In Europa, orde di Piccole e Medie Imprese zombi
Sul Vecchio Continente, dopo la crisi, le imprese hanno accelerato la riduzione del loro indebitamento, cosa che è piuttosto rassicurante. In particolare nel sud della zona euro, dove le Piccole e Medie Imprese, aiutate dall'abbassamento dei tassi, hanno raddoppiato il loro sforzi per ripulire i loro conti. In tal modo, tra l'inizio del 2009 e l'inizio del 2019, in Spagna il debito delle imprese è crollato dal 129,4% al 93% del PIL, in Italia dall'80% al 69,5%, in Portogallo dal 125% all 99,8%, e perfino in Grecia dal 62,6% al 55,5%. In Germania, supera appena il 57% del PIL. A prima vista, il quadro è più delicato in Lussemburgo (307%), in Irlanda (191,2%) e nei Paesi Bassi (153,1%). Ma queste cifre riflettono soprattutto quello che è l'indebitamento delle multinazionali registrati in quei paesi, senza che la cosa abbia troppo legame con l'economia locale. «In media, a medio termine, la situazione europea non è preoccupante», rassicura Julien de Marcilly, economista capo della Coface. «Ma la cosa è a medio termine: se il quadro di un basso tasso si prolunga, le imprese cosiddette "zombi" rischiano di pesare sulla crescita».

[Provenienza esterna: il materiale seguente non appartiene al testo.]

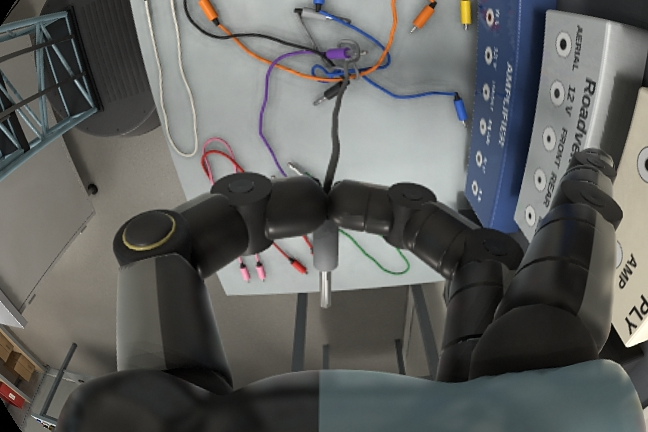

Le aziende che si sono viste attribuite quest'etichetta così poco lusinghiera sono poco redditizie, e senza i tassi bassi che le mantengono artificialmente in vita non sopravvivrebbero. «Alcune banche, soprattutto se si trovano in difficoltà, preferiscono concedere loro nuovi crediti piuttosto che subire il loro default», spiega Patrick Artus, economista capo della Natixis, in una nota sull'argomento. «Ma all'improvviso queste risorse finanziarie non avvantaggiano più le nuove imprese, più dinamiche». A rischio di frenare l'emergere di start-up innovative che creano posti di lavoro e che sono fonte di crescita. Secondo le stime di Naxitis - che sintetizzano più studi -, oggi, in Spagna, tra il 10% e il 20% delle imprese possono essere considerate «zombi», il 15% in Portogallo, dal 6% all'11% in Italia, contro quello che è meno del 4% nel Regno Unito, in Francia e in Svezia. Se non cambia niente, a lungo termine potrebbero tagliare la crescita dei pase dell'OCSE di circa di 0,6 punti l'anno, prevede Artus.

In Francia, un preoccupante aumento del debito.
Si tratta di quel genere di eccezione francese della quale se ne farebbe a meno. Mentre, nel sud della zona euro, a partire dalla crisi, l'indebitamento delle imprese si è fortemente abbassato, in Francia, secondo le cifre fornite dall'IFF, dall'inizio del 2009, non ha mai smesso di crescere, passando dal 117,5% al 143,2% del PIL. Superiore alla media dell'Unione monetaria (105%), e quasi il triplo di quello che è il livello che può essere osservato presso i virtuosi vicini tedeschi (57,2%). E l'ascesa continua.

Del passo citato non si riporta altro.